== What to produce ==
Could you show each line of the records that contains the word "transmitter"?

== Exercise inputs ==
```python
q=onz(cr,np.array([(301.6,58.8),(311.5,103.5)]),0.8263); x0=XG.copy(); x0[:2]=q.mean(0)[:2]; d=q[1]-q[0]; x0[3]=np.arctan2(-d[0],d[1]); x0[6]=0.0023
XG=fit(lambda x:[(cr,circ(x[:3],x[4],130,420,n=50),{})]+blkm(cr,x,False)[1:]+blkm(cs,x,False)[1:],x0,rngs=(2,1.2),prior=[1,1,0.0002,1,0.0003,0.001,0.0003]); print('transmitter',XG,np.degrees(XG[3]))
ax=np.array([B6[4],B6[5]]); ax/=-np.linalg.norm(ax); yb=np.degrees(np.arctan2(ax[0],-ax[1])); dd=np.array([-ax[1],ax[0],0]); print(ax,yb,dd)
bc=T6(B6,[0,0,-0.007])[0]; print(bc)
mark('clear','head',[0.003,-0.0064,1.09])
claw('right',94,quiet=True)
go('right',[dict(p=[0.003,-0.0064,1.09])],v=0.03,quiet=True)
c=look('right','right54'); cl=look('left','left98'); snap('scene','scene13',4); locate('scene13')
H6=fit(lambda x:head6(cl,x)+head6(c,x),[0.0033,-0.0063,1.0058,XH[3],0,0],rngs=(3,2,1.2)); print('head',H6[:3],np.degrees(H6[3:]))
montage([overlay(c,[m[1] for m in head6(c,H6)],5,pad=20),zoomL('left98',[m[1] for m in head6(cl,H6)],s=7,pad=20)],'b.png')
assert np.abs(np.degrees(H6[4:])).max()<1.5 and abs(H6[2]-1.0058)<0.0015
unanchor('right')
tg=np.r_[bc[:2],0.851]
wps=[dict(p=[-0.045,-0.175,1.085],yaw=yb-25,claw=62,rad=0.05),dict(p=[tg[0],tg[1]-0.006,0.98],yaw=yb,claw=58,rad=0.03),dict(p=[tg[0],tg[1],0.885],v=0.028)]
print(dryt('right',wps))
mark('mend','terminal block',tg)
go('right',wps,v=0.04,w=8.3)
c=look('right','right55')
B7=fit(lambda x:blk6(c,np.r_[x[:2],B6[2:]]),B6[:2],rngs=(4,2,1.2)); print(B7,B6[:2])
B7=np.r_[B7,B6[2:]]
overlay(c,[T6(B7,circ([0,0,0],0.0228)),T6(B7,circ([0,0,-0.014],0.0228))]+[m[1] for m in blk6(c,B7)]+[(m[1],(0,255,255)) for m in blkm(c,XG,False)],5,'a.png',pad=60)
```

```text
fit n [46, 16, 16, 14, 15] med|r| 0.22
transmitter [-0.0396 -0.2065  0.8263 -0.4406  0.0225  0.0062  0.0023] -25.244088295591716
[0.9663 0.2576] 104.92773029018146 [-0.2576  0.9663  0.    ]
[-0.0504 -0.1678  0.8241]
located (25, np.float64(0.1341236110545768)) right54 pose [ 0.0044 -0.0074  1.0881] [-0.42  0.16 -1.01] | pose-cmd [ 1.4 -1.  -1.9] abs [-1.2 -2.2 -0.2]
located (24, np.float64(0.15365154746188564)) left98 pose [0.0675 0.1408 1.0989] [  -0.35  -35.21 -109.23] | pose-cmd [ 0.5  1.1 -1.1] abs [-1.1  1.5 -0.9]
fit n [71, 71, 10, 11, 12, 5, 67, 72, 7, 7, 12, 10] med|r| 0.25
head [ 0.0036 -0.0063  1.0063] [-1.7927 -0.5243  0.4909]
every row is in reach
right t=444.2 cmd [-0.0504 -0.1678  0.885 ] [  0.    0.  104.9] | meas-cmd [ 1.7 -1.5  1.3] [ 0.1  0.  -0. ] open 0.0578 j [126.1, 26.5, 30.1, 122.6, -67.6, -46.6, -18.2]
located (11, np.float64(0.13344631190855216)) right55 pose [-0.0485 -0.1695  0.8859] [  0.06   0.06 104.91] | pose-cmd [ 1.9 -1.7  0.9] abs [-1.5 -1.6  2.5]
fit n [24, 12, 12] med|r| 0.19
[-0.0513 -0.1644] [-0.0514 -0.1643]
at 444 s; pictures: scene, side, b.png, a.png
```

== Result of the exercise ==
XG=fit(lambda x:[(cr,circ(x[:3],x[4],130,420,n=50),{})]+blkm(cr,x,False)[1:]+blkm(cs,x,False)[1:],x0,rngs=(2,1.2),prior=[1,1,0.0002,1,0.0003,0.001,0.0003]); print('transmitter',XG,np.degrees(XG[3]))
transmitter [-0.0396 -0.2065  0.8263 -0.4406  0.0225  0.0062  0.0023] -25.244088295591716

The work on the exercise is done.